In einer Gesellschaft jedoch, die den Anbruch der europäischen Moderne subjektiv in Form einer äußeren Aggression erlebt hat, wurde dieser eigentlich in allen menschlichen Gemeinwesen zu erwartende Prozess dauerhaft blockiert. Kräfte und Sichtweisen, die unter anderen Umständen wohl als rückständig oder reaktionär kritisiert worden wären, konnten sich dadurch legitimieren, dass sie sich als »Widerstand gegen die äußeren Aggressoren« auswiesen.

Das macht diese Ideen bestimmt nicht besser, erklärt aber in manchen historischen Momenten ihre Anziehungskraft. Weitere Faktoren kommen hinzu: Das Versagen des größten Teils der Linken, das Scheitern staatssozialistischer Entwicklungsmodelle, die rapide Verschlechterung der ökonomischen und sozialen Situation der Bevölkerungen während der letzten 15 Jahre.

Und vor allem auch die kollektive Erinnerung an die durch einen kulturellen Filter interpretierte, aber eine materielle Grundlage besitzende Aggression, etwa in Gestalt des Kriegs gegen den Irak im Jahr 1991, der quer durch die muslimischen Gesellschaften eine extrem starke Rezeption erfuhr. Eventuelle militärische Repressalien der USA und verbündeter Mächte können heute dieses verzerrte Bewusstsein nur stärken. Nichts wäre dadurch gewonnen im notwendigen Kampf gegen den Islamismus als das reaktionäre Projekt, das er in Wirklichkeit ist.

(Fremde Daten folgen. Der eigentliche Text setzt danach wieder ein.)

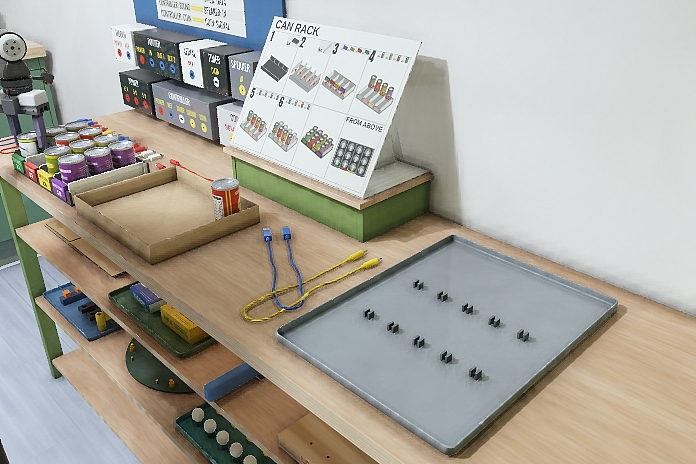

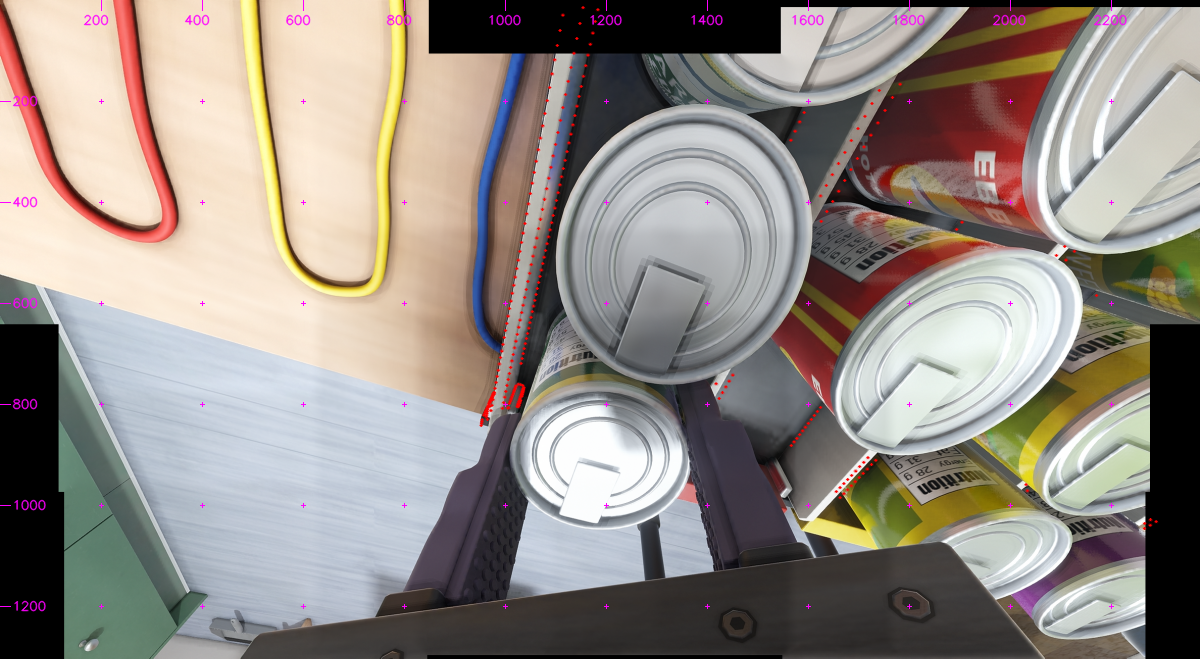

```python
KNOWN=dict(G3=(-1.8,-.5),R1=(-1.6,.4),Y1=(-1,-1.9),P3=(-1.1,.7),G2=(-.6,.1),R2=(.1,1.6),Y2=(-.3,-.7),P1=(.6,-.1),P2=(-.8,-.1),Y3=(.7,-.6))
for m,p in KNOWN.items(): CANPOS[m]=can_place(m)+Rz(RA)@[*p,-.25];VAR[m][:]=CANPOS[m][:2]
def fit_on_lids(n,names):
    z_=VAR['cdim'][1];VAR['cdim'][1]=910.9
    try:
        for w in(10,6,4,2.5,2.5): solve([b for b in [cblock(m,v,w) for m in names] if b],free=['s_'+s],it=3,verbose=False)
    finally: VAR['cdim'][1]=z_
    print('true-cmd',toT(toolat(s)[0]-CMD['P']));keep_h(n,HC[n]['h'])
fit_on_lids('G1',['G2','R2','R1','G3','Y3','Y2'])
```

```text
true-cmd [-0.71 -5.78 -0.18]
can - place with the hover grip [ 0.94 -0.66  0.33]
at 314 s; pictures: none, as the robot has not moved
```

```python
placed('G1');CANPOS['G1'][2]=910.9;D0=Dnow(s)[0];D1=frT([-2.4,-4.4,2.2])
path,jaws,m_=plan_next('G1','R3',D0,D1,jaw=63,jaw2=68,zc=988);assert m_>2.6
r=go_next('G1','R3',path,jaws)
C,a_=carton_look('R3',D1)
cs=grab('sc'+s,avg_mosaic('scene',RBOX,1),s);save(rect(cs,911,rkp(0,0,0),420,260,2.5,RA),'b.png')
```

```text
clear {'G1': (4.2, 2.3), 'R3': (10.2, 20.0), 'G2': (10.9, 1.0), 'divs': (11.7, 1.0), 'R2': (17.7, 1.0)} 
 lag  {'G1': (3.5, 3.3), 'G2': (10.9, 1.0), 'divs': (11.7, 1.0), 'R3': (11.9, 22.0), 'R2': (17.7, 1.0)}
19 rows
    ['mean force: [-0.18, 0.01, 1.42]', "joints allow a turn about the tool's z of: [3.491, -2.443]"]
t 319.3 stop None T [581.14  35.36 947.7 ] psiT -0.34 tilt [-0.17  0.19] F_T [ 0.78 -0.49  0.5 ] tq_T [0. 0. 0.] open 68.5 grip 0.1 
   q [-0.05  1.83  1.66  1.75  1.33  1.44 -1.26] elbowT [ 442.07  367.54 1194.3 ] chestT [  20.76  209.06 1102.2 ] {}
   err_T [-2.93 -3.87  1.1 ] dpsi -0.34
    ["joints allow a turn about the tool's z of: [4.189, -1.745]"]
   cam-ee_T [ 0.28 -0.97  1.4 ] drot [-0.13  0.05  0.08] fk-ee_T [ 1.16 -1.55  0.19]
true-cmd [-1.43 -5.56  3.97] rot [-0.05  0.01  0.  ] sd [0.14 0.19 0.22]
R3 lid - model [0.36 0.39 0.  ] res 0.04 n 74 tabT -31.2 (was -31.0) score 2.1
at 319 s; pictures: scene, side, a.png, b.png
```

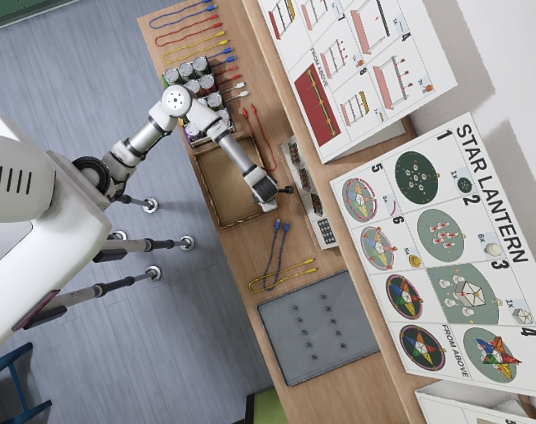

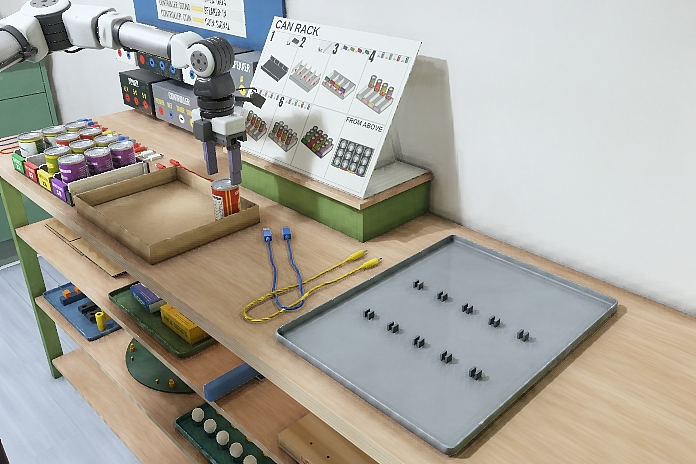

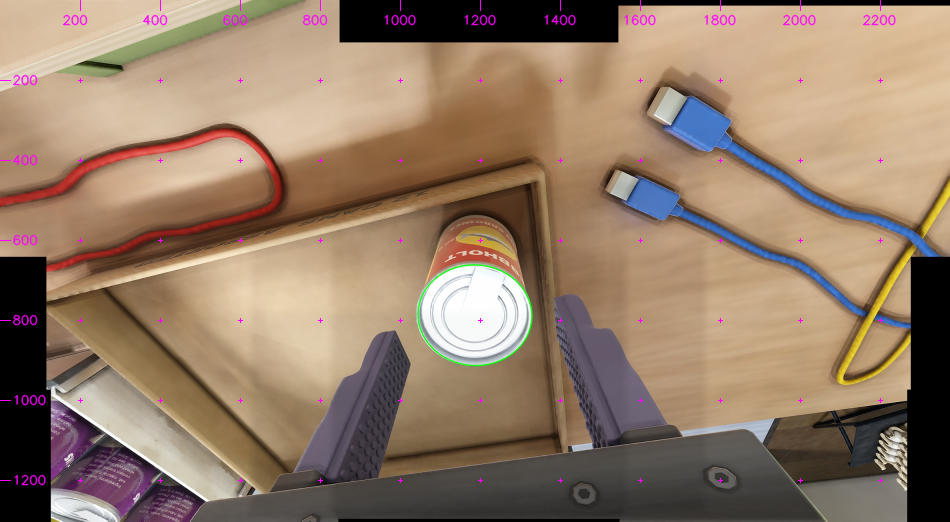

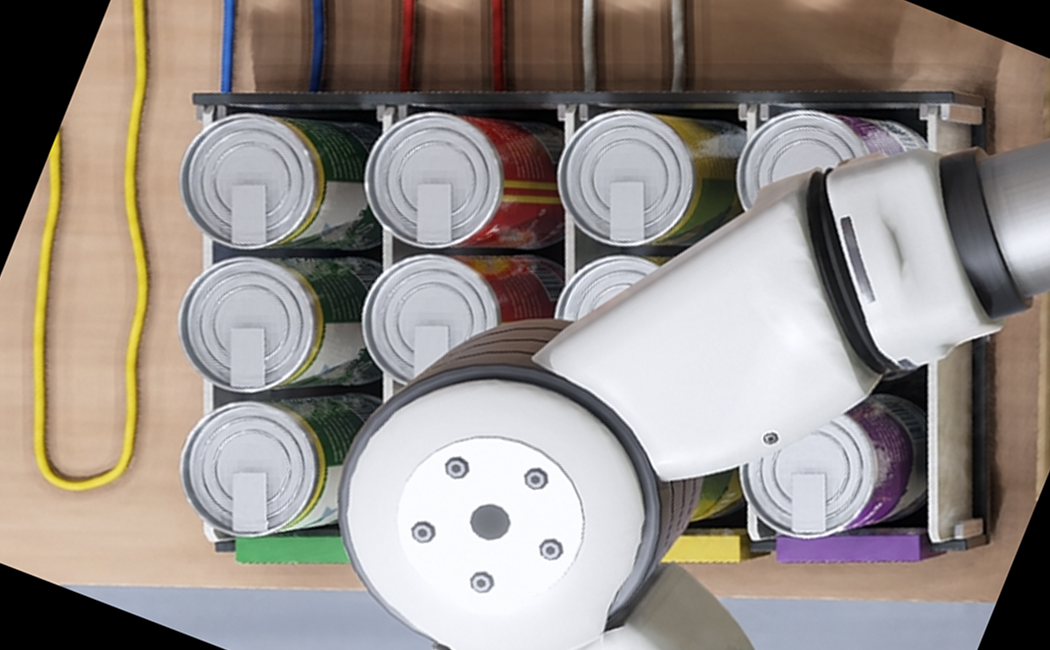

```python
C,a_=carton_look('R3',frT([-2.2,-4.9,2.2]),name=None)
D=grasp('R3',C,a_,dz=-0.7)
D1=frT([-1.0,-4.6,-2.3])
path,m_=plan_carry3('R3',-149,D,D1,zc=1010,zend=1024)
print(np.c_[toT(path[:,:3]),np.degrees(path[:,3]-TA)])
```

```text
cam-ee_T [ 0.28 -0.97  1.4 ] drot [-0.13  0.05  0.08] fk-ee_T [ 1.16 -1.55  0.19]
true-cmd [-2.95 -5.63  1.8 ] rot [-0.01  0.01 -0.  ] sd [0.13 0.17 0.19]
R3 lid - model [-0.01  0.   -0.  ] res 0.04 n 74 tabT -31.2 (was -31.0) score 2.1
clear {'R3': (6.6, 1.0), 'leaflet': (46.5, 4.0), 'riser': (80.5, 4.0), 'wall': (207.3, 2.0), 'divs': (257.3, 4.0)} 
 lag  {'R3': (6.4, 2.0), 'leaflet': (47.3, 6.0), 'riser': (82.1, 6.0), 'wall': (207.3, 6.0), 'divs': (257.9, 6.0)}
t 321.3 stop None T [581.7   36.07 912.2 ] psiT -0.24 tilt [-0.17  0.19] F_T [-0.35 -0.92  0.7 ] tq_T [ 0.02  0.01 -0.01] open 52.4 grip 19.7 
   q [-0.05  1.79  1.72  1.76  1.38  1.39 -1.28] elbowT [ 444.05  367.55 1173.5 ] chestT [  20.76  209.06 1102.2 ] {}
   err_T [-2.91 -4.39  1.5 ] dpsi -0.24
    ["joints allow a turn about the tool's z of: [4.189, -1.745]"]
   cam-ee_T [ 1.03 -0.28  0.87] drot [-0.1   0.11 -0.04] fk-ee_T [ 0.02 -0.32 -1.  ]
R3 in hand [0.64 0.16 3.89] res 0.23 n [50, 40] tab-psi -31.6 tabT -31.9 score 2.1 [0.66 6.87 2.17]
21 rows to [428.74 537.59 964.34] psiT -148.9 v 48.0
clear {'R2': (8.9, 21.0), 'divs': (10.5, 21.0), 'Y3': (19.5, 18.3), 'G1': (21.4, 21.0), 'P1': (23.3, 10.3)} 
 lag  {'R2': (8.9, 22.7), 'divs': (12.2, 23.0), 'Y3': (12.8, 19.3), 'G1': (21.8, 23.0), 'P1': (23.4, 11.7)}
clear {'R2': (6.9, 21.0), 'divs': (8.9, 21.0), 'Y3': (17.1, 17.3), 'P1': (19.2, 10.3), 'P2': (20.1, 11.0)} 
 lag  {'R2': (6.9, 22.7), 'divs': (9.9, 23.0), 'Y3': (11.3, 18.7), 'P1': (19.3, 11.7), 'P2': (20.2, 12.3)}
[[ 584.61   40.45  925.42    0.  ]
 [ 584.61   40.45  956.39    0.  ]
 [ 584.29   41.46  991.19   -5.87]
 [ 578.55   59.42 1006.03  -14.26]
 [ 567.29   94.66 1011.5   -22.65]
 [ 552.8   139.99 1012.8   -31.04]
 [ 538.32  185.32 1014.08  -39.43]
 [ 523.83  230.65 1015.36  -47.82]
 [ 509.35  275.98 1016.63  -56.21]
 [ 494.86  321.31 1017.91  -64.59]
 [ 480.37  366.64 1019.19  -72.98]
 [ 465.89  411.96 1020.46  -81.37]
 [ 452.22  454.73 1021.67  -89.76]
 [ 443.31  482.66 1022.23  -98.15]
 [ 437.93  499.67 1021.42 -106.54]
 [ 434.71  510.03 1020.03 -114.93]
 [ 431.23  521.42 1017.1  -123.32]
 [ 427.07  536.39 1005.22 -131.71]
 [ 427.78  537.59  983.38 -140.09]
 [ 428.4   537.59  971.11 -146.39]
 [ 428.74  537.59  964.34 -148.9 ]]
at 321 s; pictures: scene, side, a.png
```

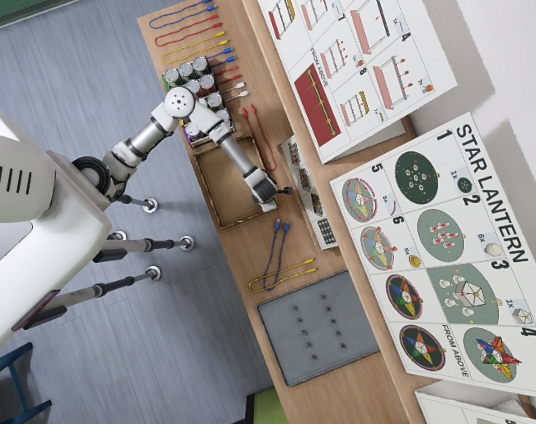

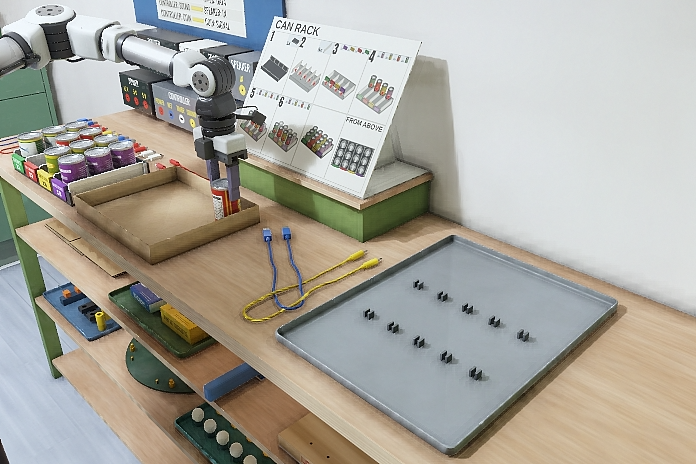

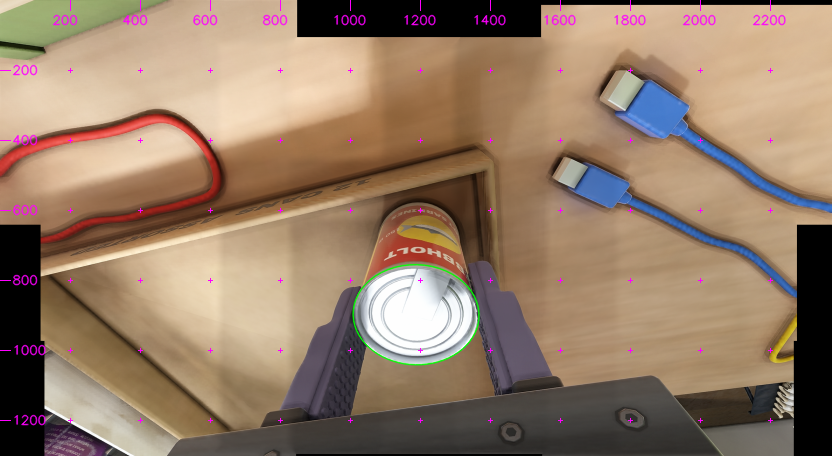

Dieser Kampf kann nur durch innergesellschaftliche Prozesse in den betroffenen Ländern vorankommen. Grundlagen dafür sind vorhanden, da sowohl im Iran unter nunmehr 22jähriger islamistischer Herrschaft als auch beispielsweise in Algerien, dessen Bevölkerung mit der autoritären und repressiven Natur des Islamismus ihre Erfahrungen gemacht hat, der Rückgang der Sympathie für sein Gesellschaftsmodell längst begonnen hat. Für alle, die eines dieser Länder besucht haben, ist diese Realität spürbar. Was keinesfalls bedeutet, dass diese politische Strömung heute schon auf Dauer erledigt wäre.